To compound that, the increase in VAT is killing off what was left of our tourist industry and hotel business. We are losing our hotels. Look at the number on the market. There would be more on the market but for the fact that the demand is not there. Restaurants, pubs, filling stations, garages and service stations will go, and with them will go the grocery shops, the drapery shops and the shoe shops. There is no doubt about that.

Another problem will creep in within a matter of months. As soon as stocks have been cleared much slower than they would have been cleared even a year ago, they will not be replenished. Within a matter of six months, people who are crossing the Border and encouraging others to cross it because of the difference in prices, will no longer have the alternative of buying at home because the traders will not have the stocks. Trade will be too slow. The money will have dried up and they will have to cut down on the variety of their stocks, thereby further reducing whatever little trade may be left to them. Before they allow this flood to become a deluge, the Government should take action on the price of petrol and the price of oil. They might also take a swipe at the oil companies. In the UK the base price of oil and petrol is 89p a gallon, or thereabouts, and here it is £1.29 per gallon before tax and duties. Why? It is time we knew. It is time the Government put the screws on to find out why there is such a difference in the base price before we add the penal taxes.

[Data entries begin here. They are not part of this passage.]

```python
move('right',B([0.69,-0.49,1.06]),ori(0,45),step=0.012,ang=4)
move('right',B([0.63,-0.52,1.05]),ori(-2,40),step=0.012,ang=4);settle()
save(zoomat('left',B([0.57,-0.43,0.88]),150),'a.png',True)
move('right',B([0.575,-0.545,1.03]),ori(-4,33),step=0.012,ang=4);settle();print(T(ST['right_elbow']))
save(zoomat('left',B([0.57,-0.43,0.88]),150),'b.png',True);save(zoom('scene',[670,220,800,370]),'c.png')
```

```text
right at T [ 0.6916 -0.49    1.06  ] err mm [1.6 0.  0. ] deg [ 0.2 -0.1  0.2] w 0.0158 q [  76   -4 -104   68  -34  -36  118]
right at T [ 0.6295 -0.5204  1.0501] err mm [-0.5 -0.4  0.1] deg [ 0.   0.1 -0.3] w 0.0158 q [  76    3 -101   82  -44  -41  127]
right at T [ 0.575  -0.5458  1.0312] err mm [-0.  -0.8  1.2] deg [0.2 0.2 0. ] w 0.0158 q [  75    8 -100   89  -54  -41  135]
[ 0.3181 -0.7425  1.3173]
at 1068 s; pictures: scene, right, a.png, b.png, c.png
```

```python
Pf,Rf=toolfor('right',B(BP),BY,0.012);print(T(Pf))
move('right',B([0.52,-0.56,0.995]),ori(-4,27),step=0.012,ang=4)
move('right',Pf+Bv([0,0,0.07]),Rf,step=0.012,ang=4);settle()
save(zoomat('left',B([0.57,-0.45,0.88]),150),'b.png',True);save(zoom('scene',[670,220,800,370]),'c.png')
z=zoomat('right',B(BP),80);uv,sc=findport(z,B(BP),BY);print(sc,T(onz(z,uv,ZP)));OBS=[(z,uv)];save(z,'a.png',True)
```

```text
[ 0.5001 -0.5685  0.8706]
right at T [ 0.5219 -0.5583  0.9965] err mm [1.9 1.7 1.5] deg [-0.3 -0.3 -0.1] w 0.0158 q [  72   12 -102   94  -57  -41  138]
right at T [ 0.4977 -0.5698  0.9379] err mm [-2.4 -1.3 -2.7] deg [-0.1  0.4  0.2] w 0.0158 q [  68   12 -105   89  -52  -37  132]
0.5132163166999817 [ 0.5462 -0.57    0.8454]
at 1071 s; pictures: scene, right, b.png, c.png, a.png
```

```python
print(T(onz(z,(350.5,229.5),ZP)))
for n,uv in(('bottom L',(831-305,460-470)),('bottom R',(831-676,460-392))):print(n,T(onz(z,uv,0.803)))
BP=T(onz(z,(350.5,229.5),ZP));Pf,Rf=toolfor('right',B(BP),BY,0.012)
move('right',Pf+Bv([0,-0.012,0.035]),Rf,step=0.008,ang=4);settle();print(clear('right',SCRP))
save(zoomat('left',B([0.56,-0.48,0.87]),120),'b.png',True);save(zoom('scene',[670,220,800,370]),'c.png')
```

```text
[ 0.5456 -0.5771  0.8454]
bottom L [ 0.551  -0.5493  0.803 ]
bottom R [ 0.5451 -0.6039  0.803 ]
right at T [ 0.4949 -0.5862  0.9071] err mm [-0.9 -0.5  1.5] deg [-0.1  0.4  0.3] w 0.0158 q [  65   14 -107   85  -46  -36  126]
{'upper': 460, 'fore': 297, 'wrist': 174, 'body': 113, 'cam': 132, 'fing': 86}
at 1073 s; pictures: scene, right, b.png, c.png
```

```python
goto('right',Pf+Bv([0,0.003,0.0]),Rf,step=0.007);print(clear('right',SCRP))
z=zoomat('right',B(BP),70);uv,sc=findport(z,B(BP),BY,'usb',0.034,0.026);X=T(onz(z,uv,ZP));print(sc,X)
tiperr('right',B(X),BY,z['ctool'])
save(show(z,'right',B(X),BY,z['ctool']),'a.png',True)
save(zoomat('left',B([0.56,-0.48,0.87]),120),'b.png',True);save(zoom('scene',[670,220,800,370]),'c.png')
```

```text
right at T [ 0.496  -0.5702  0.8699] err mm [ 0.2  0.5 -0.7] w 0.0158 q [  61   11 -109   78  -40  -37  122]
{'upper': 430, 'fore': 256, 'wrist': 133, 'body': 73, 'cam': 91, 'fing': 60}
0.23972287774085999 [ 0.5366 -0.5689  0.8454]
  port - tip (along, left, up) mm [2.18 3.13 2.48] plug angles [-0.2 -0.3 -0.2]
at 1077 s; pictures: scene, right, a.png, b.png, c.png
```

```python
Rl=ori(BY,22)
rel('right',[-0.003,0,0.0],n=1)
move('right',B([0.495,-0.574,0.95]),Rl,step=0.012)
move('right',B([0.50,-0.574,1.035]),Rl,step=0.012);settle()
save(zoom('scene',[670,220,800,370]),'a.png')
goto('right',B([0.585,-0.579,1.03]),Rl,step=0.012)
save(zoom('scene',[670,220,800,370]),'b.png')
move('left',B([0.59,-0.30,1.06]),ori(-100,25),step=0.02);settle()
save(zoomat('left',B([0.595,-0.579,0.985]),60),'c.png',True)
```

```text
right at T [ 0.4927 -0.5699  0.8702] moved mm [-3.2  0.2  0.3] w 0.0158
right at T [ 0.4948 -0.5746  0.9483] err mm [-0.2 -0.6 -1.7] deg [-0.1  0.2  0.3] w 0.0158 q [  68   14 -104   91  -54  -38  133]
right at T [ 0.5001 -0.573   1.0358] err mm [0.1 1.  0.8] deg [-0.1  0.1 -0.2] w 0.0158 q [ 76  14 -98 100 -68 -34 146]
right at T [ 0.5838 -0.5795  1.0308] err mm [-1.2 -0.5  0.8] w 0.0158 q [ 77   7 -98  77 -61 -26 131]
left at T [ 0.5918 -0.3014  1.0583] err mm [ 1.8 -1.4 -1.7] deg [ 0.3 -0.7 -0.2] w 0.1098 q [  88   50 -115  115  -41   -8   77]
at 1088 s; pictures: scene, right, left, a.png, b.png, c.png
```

I am told it would cost £150 million to take 50p off the price of a gallon of petrol. The Government will lose more if they do not take it off, because the revenue will not come in. The Minister and the Government are codding themselves. There is also the fact that the outgoings on the newly created unemployment along the Border, never mind what is happening throughout the country, will cost far in excess of what the Government propose to take in from this tax. I regard it as a phoney tax on petrol in our part of the country.

I did not mention liquor. You can buy a bottle for £5 across the Border and it costs £13 here. At home people might not think of buying liquor but, when they are across the Border they realise it is a bargain and they buy it. This replaces sales which might have been made here and the Government lose the revenue. The parties and weddings and functions which used to come streaming across the Border are now drying up and the reverse trend has started. I do not blame anyone for that. It pays to do it. Our attractions are not sufficient any more when set against the additional costs of functions here.

People used to be attracted to come here because it was more peaceful. They wanted to get away from the problems and the troubles of their own. They are no longer coming here. In spite of the difficulties of cross-Border travel, our people are going across for functions and weddings. A grim picture has begun to emerge which gives no hope for the survival of any business within 40 or 50 miles of the Border. Whatever other protests there may be, the Government should have a look at this problem. It is the most urgent and most vital of all of them. No matter what may be said about workers on PAYE, this problem comes out at the top.

The only way out is a reduction in tax. It is up to the Government. They were warned about it before they imposed these taxes which were well telegraphed. They did not take note of those warnings. I hope they do so soon. If they allow the situation to continue the remedy will not work because the commercial life of the region south of that artificial Border will be destroyed.

Much more could be said but I cannot overrun my time at 7 p.m. as many other speakers have done. However, I must admit that the last speaker did not do that. I ask the Government to look again at the petrol and oil tax above all other taxes. In addition, they should give work to those people who are idle and who are being paid money which the taxpayers find impossible to provide. People should be given work to do so that they, too, can pay tax and thus ease the burden on the rest. In this way the Government will get the revenue they need so badly and which they must have.